In a land where civil war is endemic but political protest is almost unknown, long-feuding Muslims, Christians and Druze are camping out just blocks from the parliament saying they will not leave until either Syrian troops leave their country or the government falls.
The latter goal could come as early as Monday, after pro-Syrian Prime Minister Omar Karami agreed to a no-confidence vote in parliament that had been demanded by the opposition parties.
"I am ready to resign [if defeated], on condition that we agree on a new government in order to avoid falling into a constitutional vacuum," he told the daily newspaper An-Nahar yesterday.
In Mainz, Germany, President Bush -- who has called repeatedly for Syrian troops to leave Lebanon -- said Syrian intelligence services should get out of the country, as well. French President Jacques Chirac said Tuesday evening that Syrian "special service operatives controlling Lebanon are in fact more questionable than the military occupation."
Egyptian President Hosni Mubarak also has taken interest in the situation, dispatching his intelligence chief to Damascus for talks with President Bashar Assad.
But regional analysts say Mr. Assad is most likely to be unnerved, not by foreign political pressure but by the unprecedented protest movement sparked by the Feb. 14 assassination of former Prime Minister Rafik Hariri.
The tent city rose up near the immense crater created by the blast that killed Mr. Hariri and 16 others, peopled by protesters who refused to go home after a demonstration Monday described as the largest anti-Syrian protest ever held.

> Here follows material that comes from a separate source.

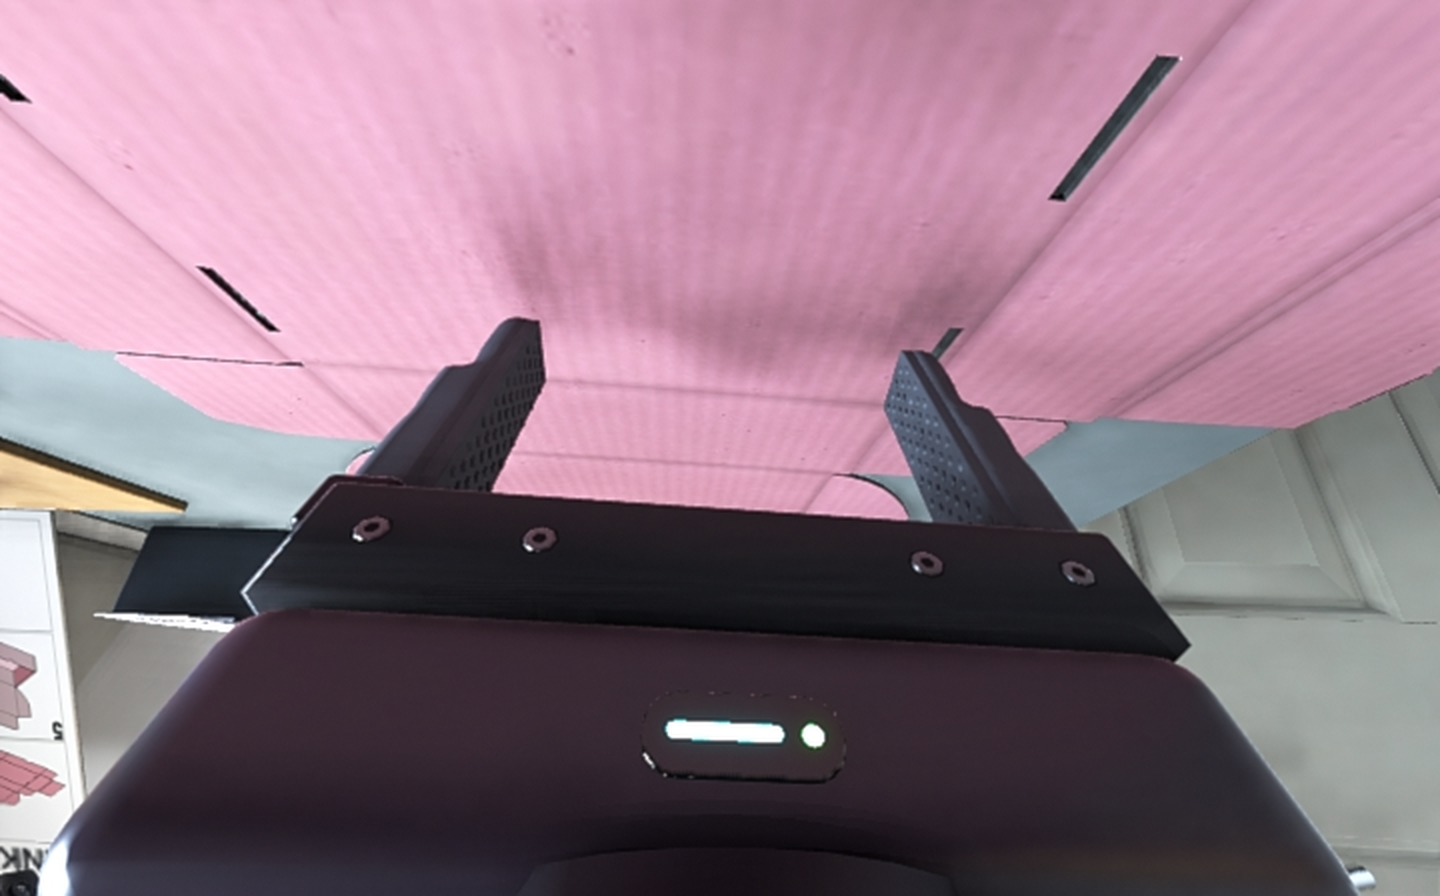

Divided into small groups according to affiliation -- the Christian Free Patriotic Movement (FPM) in one area, the followers of Druze leader Walid Jumblatt in another -- the camp has been growing daily since Monday.
Inspired by December's Orange Revolution in Ukraine and the Rose Revolution in Georgia a year earlier, the protesters have begun to call their action the "Cedar Revolt" in a tribute to the tree that adorns the Lebanese flag.